Uno de los espacios con mayor evidencia para esta inclinación se vincula con la escena emblemática de los bañistas. El óleo After the bath (1902) de Henry Scott Tuke o Las bañistas (1919) de Pierre-Auguste Renoir exponen cuerpos exuberantes en un círculo de distención que exhibe cierta disponibilidad queer. Es necesario aclarar para observar estas obras, que recién en el siglo XX se les permitió a las mujeres pintar desnudos en los talleres, ya que estaban destinadas a otros géneros pictóricos considerados menores. Si bien, tradicionalmente la figura de Safo fue la depositaria de una iconografía lésbica, es posible encontrar la mirada de una furia masculina en Diana sorprendida (1878) de Jules Joseph Lefebre que desdibuja los límites de lo femenino desde el conjunto de ninfas.
Así como Magdalena, en sus diversas posiciones, fue utilizada durante la Edad Media como modelo de representación del cuerpo femenino; la figura de San Sebastián, el asaetado, fue trasmisora de la pasión por el sadismo. Al comparar el grabado San Sebastián (1499) de Alberto Durero con la pintura El obrero encadenado (San Sebastián) (1949) de Antonio Berni se puede ver el despojo del primero en contrapartida a la restitución del sentido de carnadura del pueblo en el segundo.
Hay quienes asocian lo queer con lo monstruoso. Las sirenas y los querubines, a medio devenir entre lo humano y lo animal, son modos de plantear un cruce híbrido de fronteras que revindican la potencia de lo extraño. Lo queer se vincula a lo dionisíaco, lo extranjero y la colectividad de las bacantes. Aparece en el espesor de la materialidad del Barroco, en la costra de capa sobre capa de pintura. La violencia de la luz y la espada, así como la cofradía femenina intergeneracional, en el Judith y Holofernes (1599) de Caravaggio y la perspectiva interna, los juegos de miradas y la puesta en abismo que habilita Las meninas (1656) de Diego Velázquez son huellas de este tipo de afectación de la forma.
Hermafrodito durmiente (1620) de Gian Lorenzo Bernini presenta una figura cuyo poder, entre Venus y Baco, es la indefinición del género. Esa misma ambigüedad, inspira la pintura El reposo (1889) de Eduardo Schiaffino que se encuentra en el Museo Nacional de Bellas Artes.

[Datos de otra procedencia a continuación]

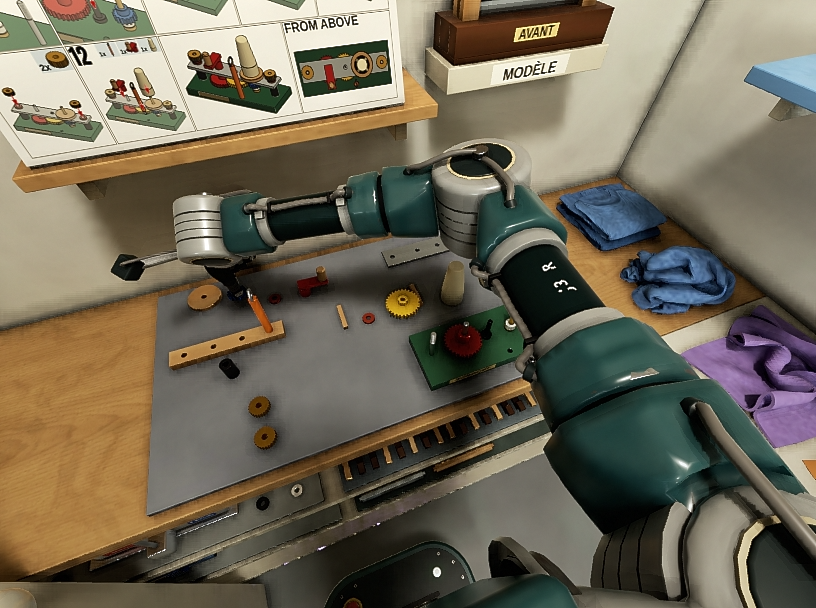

Las primeras décadas del siglo XX estallaron con una ebullición en la imaginación estética. El arte queer podría pensarse en directa relación con el surrealismo porque, de algún modo, sus procedimientos intentan liberar la sexualidad del inconsciente. Les mamelles de Tirésias (1917) de Guillaume Apollinaire fue un drama surrealista que retomó la transexualidad del personaje oracular desde una puesta en escena lúdica y provocativa. Por otro lado, el mediometraje La sang de un poete (1930) de Jean Cocteau plantea un reencuentro con la figura del hermafrodita y propone el cruce del espejo como proceso reflexivo que evoca una mirada erótica sobre sí, de un modo comparable a Figure writing reflected in mirror (1976) de Francis Bacon. Tal vez, la corriente expresionista haya dejado las obras más perturbadoras: el dedo que señala la genitalidad en Autorretrato con muñeca (1920) de Oskar Kokoschka, las piernas cruzadas del retrato de la periodista Sylvia von Harden (1926) que realiza Otto Dix o el modo descarnado de trazar los cuerpos de Egon Schiele (1890-1918) con miembros como prótesis desencajadas y posiciones abiertas al sexo.

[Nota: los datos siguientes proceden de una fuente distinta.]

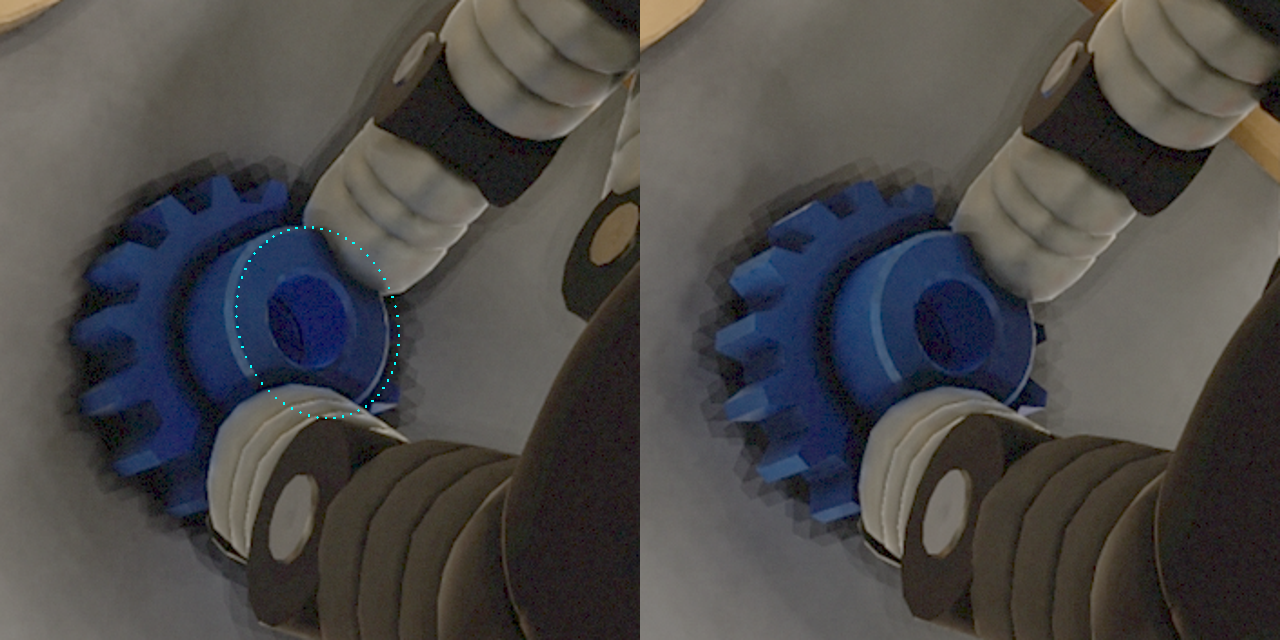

Durante la década del sesenta, Andy Warhol (1928-1987) puso a funcionar The factory, un estudio que transformó la concepción del arte desde un gesto que se puede apreciar en la instantaneidad de sus Polaroids, entre el coqueteo con el modelo industrial de producción y una nueva referencialidad de la figura del artista en la sociedad. A su vez, Robert Mapplethorpe (1946-1989), también reconocido por sus autorretratos, planteó en la fotografía una nueva forma de encuadrar con la cual dialogaron la serie Being and Having (1991) de Catherine Opie, con la persecución de un retrato comunitario, y Hustlers (1993) de Philip-Lorca diCorcia desde el contraste de los cuerpos con los carteles de los paisajes urbanos en una alegoría al precio del sexo.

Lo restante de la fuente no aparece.